Existen en Buenos Aires cuatro Mataderos o carnicerías Públicas, una en cada extremo y dos en el centro de la ciudad.

Para un extranjero, nada es tan repugnante como la forma en que provee de carne a estos mataderos. Aquí se matan los animales en un terreno descubierto, ya esté seco o mojado, en verano cubierto de polvo, en invierno de barro. Cada matadero tiene varios cordiales que pertenecen a los diferentes carniceros. A éstos son conducidos desde la campiña los animales, después de lo cual se les permite salir uno a uno, enlazándoles cuando aparecen, atándolos y arrojándolos a tierra donde se les corta el cuello. De esta manera los carniceros matan todas las reses que precisan, dejándolas en tierra hasta que todas están muertas y empezando después a desollarllas. Una vez terminada esta operación, cortan la carne sobre los mismos cueros, que es lo único que la protege de la tierra y del barro, no en cuartos, como es costumbre entre nosotros, sino con un hacha, en secciones longitudinales que cruzan las costillas a ambos lados del espinazo, dividiendo así la res en tres pedazos largos que son colgados en los carros y transportados, expuestos a la suciedad y el polvo, a las carnicerías que sé hallan dentro de la Plaza.

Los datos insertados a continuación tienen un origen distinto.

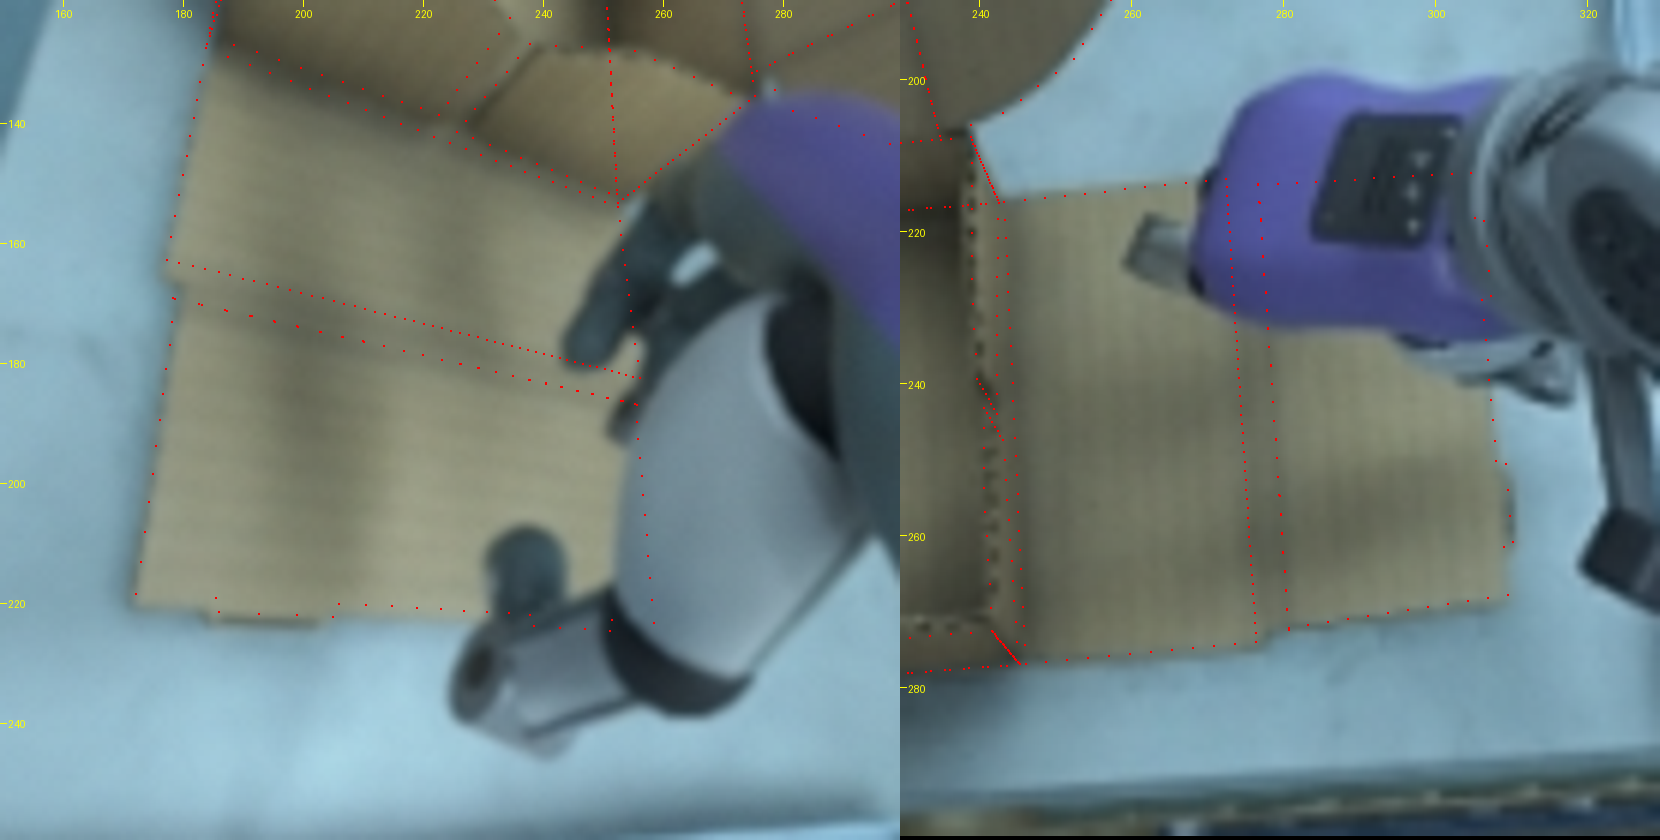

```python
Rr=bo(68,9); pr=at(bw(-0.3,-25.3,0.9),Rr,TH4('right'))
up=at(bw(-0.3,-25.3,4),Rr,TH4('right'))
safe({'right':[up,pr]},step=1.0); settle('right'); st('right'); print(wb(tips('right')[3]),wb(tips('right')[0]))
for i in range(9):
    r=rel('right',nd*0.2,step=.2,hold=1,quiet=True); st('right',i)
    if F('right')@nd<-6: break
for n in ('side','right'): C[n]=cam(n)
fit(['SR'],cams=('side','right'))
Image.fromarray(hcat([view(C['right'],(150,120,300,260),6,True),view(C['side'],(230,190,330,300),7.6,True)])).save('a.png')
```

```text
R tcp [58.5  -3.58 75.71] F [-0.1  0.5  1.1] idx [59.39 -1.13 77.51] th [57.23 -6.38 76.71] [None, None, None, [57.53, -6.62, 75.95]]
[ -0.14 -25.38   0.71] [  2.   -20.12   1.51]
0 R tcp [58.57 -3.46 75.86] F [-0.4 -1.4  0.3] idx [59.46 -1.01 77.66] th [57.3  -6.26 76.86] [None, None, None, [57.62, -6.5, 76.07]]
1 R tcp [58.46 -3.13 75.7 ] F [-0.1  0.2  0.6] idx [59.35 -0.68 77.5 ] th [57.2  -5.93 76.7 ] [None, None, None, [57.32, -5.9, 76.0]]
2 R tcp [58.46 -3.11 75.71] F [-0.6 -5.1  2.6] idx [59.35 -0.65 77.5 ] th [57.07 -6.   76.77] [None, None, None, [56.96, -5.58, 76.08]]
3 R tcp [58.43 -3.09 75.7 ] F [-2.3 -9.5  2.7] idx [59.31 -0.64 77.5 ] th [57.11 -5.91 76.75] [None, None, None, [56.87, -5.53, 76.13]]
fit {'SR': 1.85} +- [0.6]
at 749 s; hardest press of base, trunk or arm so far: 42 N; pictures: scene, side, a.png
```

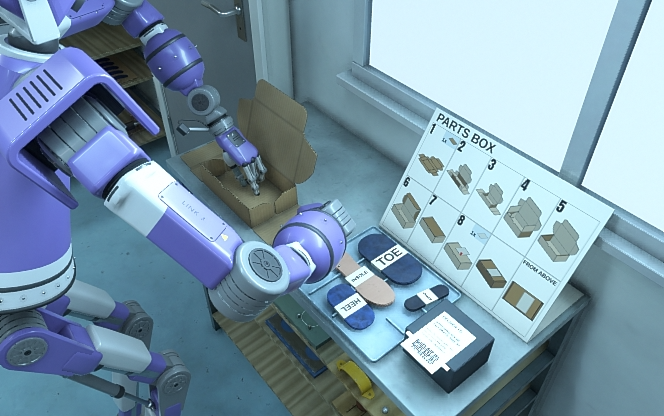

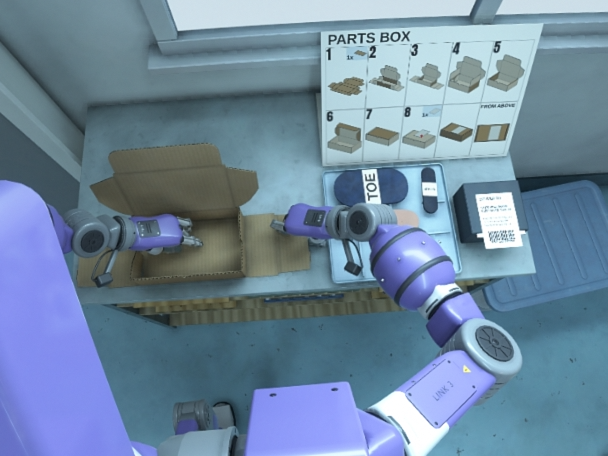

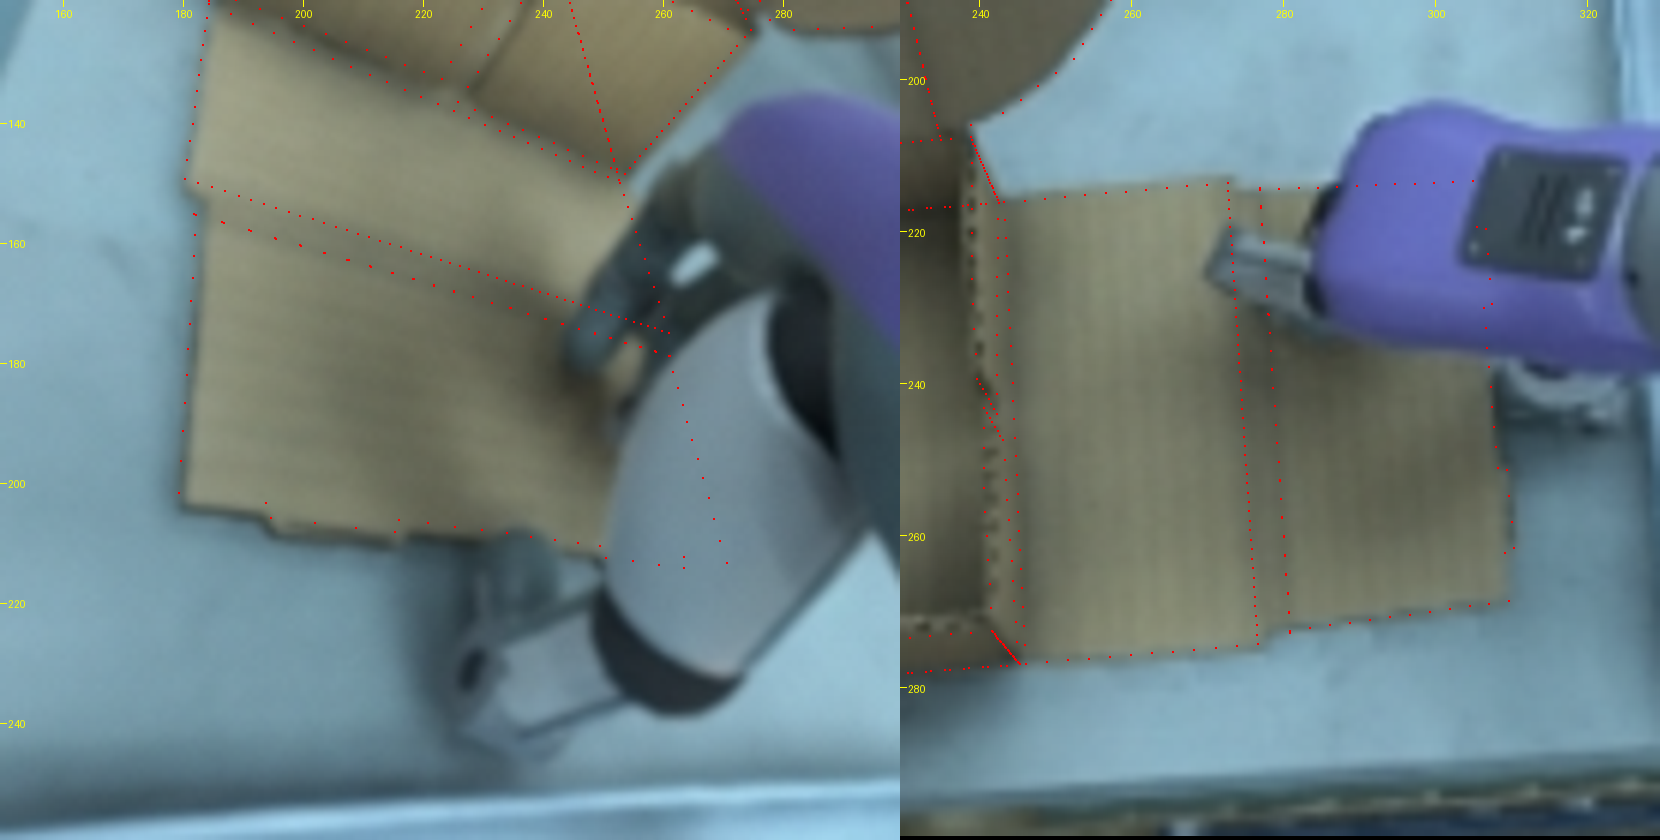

Los restos se dejan desparramados sobre el suelo, y como cada matadero es atravesado por una carreta, esto significa una molestia intolerable, especialmente en verano, si no fuera por las bandadas de aves de rapiña que lo devoran todo, y dejan los huesos que quedan completamente limpios, en menos de una hora, después de la partida de los carros. Algunos cerdos afortunados comparten con los pájaros lo que queda en tierra, y cerca de los mataderos existen crías de cerdos que se alimentan exclusivamente de las cabezas e hígados de las reses muertas.

 

El MATADERO (1825)

FRANCISCO BOND HEAD

 

Durante mi breve estada en Buenos Aires, vivía en una casa de las afueras, situada frente al cementerio inglés y muy cerca del matadero. Este lugar era de cuatro o cinco acres, y completamente desplayado; en un extremo había un gran corral de palo a pique, dividido en muchos bretes cada uno; con su tranquera correspondiente. Los bretes estaban siempre llenos de ganado para la matanza. Varias veces tuve ocasión de cabalgar por esas playas, y era curioso ver sus diferentes aspectos. Si pasaba de día o de tarde no se veía ser humano; el ganado con el barro al garrón y sin nada que comer, estaba parado al sol, en ocasiones mugiéndose o más bien bramándose. Todo el suelo estaba cubierto de grandes gaviotas blancas, algunas picoteando, famélicas, los manchones de sangre que rodeaban, mientras otras se paraban en la punta de los dedos y aleteaban a guisa de aperitivo. Cada manchón señalaba el sitio donde algún novillo había muerto; era todo lo que restaba de su historia, y los lechones y gaviotas los consumían rápidamente.  Por la mañana temprano no se veía sangre; numerosos caballos con lazos atados al recado estaban parados en grupos, al parecer dormidos; los matarifes se sentaban o acostaban en el suelo, junto a los postes de] corral, y fumaban cigarros; mientras el ganado, sin metáfora, esperaba que sonase la última hora de su existencia; pues así que tocaba el reloj de la Recoleta, todos los hombres saltaban a caballo, las tranqueras de todos los bretes se abrían, y en muy pocos segundos se producía una escena de confusión aparente, imposible de describir. Cada uno traía un novillo chúcaro en la punta del lazo; algunos de estos animales huían de los caballos y otros atropellaban; muchos bramaban, algunos eran desjarretados y corrían con los muñones; otros eran degollados y desollados, mientras en ocasiones alguno cortaba el lazo. A menudo el caballo rodaba y caía sobre el jinete y el novillo intentaba recobrar su libertad, hasta que jinetes en toda la furia lo pialaban y volteaban de manera que, al parecer, podía quebrar todos los huesos del cuerpo.